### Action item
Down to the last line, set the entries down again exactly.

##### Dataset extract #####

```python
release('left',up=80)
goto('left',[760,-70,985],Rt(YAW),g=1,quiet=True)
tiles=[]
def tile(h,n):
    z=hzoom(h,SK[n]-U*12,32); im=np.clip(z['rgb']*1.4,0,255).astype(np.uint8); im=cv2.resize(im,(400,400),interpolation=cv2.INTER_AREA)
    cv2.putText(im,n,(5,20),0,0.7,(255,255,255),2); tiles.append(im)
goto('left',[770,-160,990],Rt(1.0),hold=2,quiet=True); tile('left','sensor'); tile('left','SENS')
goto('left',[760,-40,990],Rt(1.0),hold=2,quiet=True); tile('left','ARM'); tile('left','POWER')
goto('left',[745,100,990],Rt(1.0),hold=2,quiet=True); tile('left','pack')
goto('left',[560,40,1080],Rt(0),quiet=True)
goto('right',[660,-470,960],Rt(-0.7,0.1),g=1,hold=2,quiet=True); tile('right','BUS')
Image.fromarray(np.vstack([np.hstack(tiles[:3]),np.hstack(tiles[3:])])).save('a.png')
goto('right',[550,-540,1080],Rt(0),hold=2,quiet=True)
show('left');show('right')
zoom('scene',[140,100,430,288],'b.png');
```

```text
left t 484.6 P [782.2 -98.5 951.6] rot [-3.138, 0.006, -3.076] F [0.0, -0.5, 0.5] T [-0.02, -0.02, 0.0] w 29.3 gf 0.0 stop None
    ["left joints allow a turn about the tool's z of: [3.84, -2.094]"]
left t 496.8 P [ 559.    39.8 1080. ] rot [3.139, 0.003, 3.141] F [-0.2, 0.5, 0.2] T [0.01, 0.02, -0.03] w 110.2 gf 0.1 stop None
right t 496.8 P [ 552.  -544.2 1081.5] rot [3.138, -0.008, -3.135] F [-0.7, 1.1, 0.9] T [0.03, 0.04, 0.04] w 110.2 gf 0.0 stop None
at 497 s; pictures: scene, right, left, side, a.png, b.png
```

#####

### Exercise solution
```python
release('left',up=80)
goto('left',[760,-70,985],Rt(YAW),g=1,quiet=True)
tiles=[]
def tile(h,n):
    z=hzoom(h,SK[n]-U*12,32); im=np.clip(z['rgb']*1.4,0,255).astype(np.uint8); im=cv2.resize(im,(400,400),interpolation=cv2.INTER_AREA)
    cv2.putText(im,n,(5,20),0,0.7,(255,255,255),2); tiles.append(im)
goto('left',[770,-160,990],Rt(1.0),hold=2,quiet=True); tile('left','sensor'); tile('left','SENS')
goto('left',[760,-40,990],Rt(1.0),hold=2,quiet=True); tile('left','ARM'); tile('left','POWER')
goto('left',[745,100,990],Rt(1.0),hold=2,quiet=True); tile('left','pack')
goto('left',[560,40,1080],Rt(0),quiet=True)
goto('right',[660,-470,960],Rt(-0.7,0.1),g=1,hold=2,quiet=True); tile('right','BUS')
Image.fromarray(np.vstack([np.hstack(tiles[:3]),np.hstack(tiles[3:])])).save('a.png')
goto('right',[550,-540,1080],Rt(0),hold=2,quiet=True)
show('left');show('right')
zoom('scene',[140,100,430,288],'b.png');
```

```text
left t 484.6 P [782.2 -98.5 951.6] rot [-3.138, 0.006, -3.076] F [0.0, -0.5, 0.5] T [-0.02, -0.02, 0.0] w 29.3 gf 0.0 stop None
    ["left joints allow a turn about the tool's z of: [3.84, -2.094]"]
left t 496.8 P [ 559.    39.8 1080. ] rot [3.139, 0.003, 3.141] F [-0.2, 0.5, 0.2] T [0.01, 0.02, -0.03] w 110.2 gf 0.1 stop None
right t 496.8 P [ 552.  -544.2 1081.5] rot [3.138, -0.008, -3.135] F [-0.7, 1.1, 0.9] T [0.03, 0.04, 0.04] w 110.2 gf 0.0 stop None
at 497 s; pictures: scene, right, left, side, a.png, b.png
```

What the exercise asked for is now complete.